А когда гармонь и песня смолкли, она, — чтобы не видно было, как по лицу ее текут слезы, — закрыла дверь.
— Асия, — начала Гульшагида, считая, что настала подходящая минута, — ты не будешь сердиться на меня… ну, если я спрошу… Скажи: как это можно — любить одного, а гулять с другим?
— Я не гуляю с другим, — быстро ответила Асия, словно ожидала этого вопроса.
— А Салах? — в упор спросила Гульшагида.
— Ну какое же это гуляние! Салах нужен мне только в такие минуты… когда уже совсем не знаешь, куда девать себя.
— Но все же, Асия…
— Не говорите мне об этом! — нервно сказала девушка. — Вы, наверно, никогда не испытывали такой смертельной тоски, такого одиночества. Это ужасно!
— Знаю, Асия, знаю! И у меня бывают невыносимо грустные минуты. Но я терплю, креплюсь.
— А если терпеть невмочь? Да и надо ли?!
— Все равно терплю.
Асия наклонила голову, опустила задрожавшие ресницы.
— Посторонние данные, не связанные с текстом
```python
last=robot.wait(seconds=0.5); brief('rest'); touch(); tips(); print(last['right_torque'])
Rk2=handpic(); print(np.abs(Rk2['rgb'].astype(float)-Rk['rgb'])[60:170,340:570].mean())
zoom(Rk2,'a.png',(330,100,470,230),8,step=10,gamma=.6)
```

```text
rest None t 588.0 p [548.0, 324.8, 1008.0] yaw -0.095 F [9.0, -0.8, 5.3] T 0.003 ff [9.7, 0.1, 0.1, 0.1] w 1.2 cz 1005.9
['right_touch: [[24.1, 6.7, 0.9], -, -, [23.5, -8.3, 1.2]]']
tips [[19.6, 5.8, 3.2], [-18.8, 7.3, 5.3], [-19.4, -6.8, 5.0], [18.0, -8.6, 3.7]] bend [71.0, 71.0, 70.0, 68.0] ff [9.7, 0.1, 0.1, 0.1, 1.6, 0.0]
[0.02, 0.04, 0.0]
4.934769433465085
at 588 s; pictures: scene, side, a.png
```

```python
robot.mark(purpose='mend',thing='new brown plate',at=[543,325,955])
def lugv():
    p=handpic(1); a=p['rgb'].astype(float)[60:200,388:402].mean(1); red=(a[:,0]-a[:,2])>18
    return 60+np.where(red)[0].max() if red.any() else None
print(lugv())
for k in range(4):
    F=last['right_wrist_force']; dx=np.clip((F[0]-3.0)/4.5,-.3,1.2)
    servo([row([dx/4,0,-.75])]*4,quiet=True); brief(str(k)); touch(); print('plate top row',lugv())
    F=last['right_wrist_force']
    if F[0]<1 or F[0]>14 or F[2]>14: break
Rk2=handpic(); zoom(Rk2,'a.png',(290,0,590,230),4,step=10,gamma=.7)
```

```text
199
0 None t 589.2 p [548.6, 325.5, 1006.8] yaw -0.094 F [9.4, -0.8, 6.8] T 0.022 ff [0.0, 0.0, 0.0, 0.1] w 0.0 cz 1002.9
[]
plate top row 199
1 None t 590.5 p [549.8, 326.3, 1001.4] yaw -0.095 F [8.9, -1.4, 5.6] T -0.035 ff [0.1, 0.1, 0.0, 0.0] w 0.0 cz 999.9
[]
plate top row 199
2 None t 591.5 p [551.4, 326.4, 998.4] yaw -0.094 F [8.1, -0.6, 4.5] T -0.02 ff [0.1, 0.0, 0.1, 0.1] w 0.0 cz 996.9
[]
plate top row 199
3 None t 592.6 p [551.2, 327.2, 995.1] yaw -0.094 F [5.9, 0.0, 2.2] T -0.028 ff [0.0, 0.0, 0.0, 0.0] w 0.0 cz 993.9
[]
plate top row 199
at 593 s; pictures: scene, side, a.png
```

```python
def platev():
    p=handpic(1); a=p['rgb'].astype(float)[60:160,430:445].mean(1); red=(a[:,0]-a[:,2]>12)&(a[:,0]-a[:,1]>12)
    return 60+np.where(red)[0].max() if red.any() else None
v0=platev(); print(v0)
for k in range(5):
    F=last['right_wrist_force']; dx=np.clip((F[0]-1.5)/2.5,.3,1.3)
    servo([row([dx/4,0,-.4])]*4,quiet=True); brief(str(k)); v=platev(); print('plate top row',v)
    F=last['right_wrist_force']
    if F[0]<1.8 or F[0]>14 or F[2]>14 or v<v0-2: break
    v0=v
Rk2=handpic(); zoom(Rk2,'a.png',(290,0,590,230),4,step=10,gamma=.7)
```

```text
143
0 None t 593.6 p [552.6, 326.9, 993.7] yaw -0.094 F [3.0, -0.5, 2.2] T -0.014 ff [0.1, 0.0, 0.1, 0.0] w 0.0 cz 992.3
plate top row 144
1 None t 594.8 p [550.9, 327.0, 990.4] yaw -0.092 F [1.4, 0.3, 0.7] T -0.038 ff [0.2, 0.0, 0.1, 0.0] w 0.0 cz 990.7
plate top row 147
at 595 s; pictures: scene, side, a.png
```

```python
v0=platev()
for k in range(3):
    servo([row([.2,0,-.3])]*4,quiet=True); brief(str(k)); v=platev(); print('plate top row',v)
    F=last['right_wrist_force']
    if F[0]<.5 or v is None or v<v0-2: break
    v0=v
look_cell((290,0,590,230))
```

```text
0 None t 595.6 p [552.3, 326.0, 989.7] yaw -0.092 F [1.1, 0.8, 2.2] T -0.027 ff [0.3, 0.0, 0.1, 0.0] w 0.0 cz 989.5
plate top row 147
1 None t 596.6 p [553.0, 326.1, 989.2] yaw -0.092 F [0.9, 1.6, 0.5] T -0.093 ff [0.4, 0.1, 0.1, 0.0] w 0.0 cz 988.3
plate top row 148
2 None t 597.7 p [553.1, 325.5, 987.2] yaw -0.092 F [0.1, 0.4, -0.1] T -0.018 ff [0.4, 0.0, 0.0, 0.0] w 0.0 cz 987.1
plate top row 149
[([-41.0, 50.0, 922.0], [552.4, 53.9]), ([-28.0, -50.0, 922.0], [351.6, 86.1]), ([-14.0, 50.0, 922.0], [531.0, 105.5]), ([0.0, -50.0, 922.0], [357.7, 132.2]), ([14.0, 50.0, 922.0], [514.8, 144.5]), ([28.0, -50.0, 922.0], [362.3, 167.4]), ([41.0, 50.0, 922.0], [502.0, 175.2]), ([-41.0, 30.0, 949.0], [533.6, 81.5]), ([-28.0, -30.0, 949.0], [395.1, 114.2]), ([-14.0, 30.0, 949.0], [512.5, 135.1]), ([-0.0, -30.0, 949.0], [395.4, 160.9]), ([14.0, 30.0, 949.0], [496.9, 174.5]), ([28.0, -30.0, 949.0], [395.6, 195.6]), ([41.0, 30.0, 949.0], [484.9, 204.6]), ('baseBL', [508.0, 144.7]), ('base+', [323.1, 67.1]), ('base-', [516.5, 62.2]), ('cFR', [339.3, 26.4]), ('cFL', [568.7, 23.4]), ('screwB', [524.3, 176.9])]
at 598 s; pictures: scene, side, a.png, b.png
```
Гульшагида обняла ее за плечи. Ей тоже хотелось плакать. Она думала о Мансуре, о Диляфруз, о себе… О многом думала она и не находила ответа. Ну хотя бы взять Диляфруз… Неужели она ветреная девушка? Ведь Саматов причинил ей немало горя. А теперь… Теперь, наверно, Диляфруз, опять одинока. А ведь она заслуживает лучшей участи.
Утром в больнице Гульшагиду разыскала врач Вера Павловна — подруга Гульшагиды еще по университету — и сообщила, что в одном из медицинских учреждений города состоится, как она выразилась, чрезвычайно интересная лекция профессора Янгуры о лечении сердечных заболеваний хирургическим способом. Казанские медики считают эту лекцию большим событием.
— Тебе непременно нужно пойти. Это ведь тема твоей диссертации! — с какой-то повышенной горячностью убеждала Вера Павловна. Заметив, что Гульшагида колеблется, торопливо добавила: — Понимаю, понимаю!.. Все же сумей поставить себя выше всяких обывательских сплетен. Наука должна быть на первом месте.
И Гульшагида пообещала ей быть на лекции.